音楽療法で、あるとき利用者のMさんが、とてもよく歌ってくださったことがありました。曲は星影のワルツ。振り返りのとき、スタッフが柴田さんに伝えました。「この方は星影のワルツが大好きなんです。毎日何度も何度もお歌いになるんですよ。」そしたら柴田さんが次の回のセッションにも取り入れてくださった。「振りかえりでの話を覚えてくれていた!」スタッフは喜んでいました。「柴田さんはいつも一緒にいる私たちとは違う視点をもっている。話していて勉強になる」振り返りを実践したスタッフからはこんな声も聞きます。

 

● 音楽療法に関して、どんなことを目指したいですか?

音楽療法を行ったときの達成感は、いつも感じるところです。ケアプランにも「音楽療法を行う」と書いています。音楽療法で得た達成感を日常にどうやって反映していくか。それがこれからの課題です。音楽療法の”効果”、”ノウハウ”をリリムジカさんと一緒に確立していけたらと思っています。

 

● 施設での介護を選択することをためらうご家族がいらっしゃいます。吉田さんはどんなときにグループホームをおすすめしますか?

私はご家族が認知症だとわかった時点で、グループホームを選択肢に入れていいと思っています。介護について、必ずしも家族がすべてを背負う必要はありません。24時間ずっと一緒だと、本人だけでなく家族も参ってしまう。プロの仕事を入れて家族が一線を引いたほうが、家族にとっても本人にとっても楽な場合があります。それだけではありません。一人では食事がのどをとおらなくても、みんなで食べているとつられて口にする。こんな相乗効果もあります。

 

● 吉田さんの目指すグループホームについて、教えてください。

利用者さまが大切な時間を過ごす、いごこちの良い場所であること。これが第一です。先ほど星影のワルツがお好きなMさんの話をしました。以前、彼女が十二指腸胃潰瘍で入院したことがありました。3日間の入院のあと病院に迎えに行くと、顔がこわばっている。
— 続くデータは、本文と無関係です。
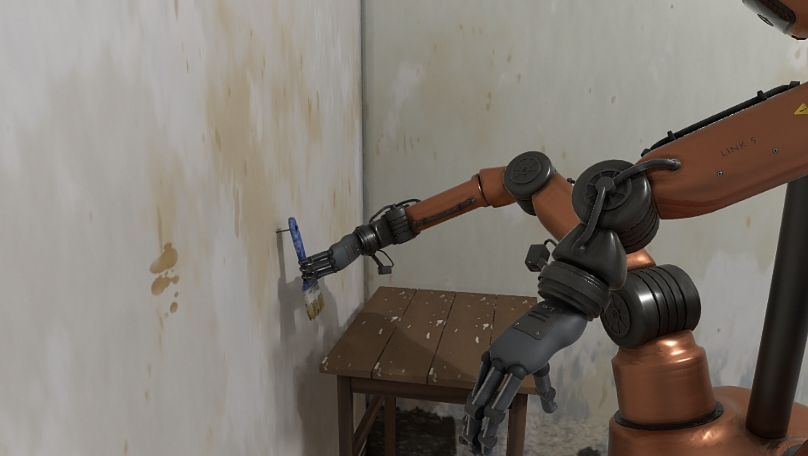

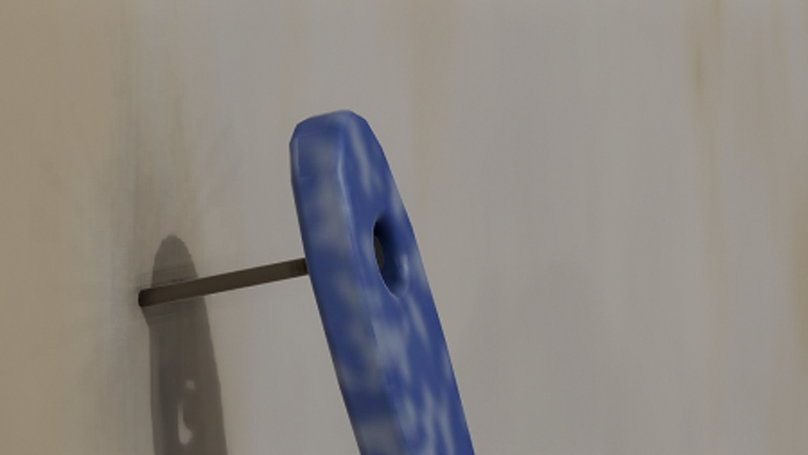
慣れない空間で不安だったのかしら。声をかけても打ち解けてもらえません。私は車の中、星影のワルツを歌いました。すると、ちょっとずつ一緒に歌ってくださって。ホームにつくと、利用者さまやスタッフが「Mさん、おかえりなさい」Mさんはぽろぽろと涙されました。こんな風に、ご本人に安心してもらえる場所でありたい、そう思っています。

その上で、私たちはご家族が入りやすい場づくりをしたいと思っています。ホームによく来てくださる利用者さまの息子さんがいます。彼は15分くらい立ち寄って、お母様の顔をみて、スタッフに冗談を話し、帰っていく。帰り際には「また来てください」という気持ちで見送ります。

また、私たちのホームでは過去10年間で5人の方を看取りました。ターミナル(見取り)を一緒に迎えたご家族とは絆が深まります。ご本人が亡くなった後もふらっと立ち寄ってくださるご家族が何人もいらっしゃいます。先日も一緒に看取りをしたご家族がお見えになりました。「うちの畑でとれたんだよ」そう言って梨を置いていかれました。陽だまりの家町田の主役は、もちろん利用者さま。その上でご家族とも、「陽だまりでよかった」と言っていただけるような関係をつくりたいと思っています。

 

※表示されている氏名、役職はインタビュー当時のものです。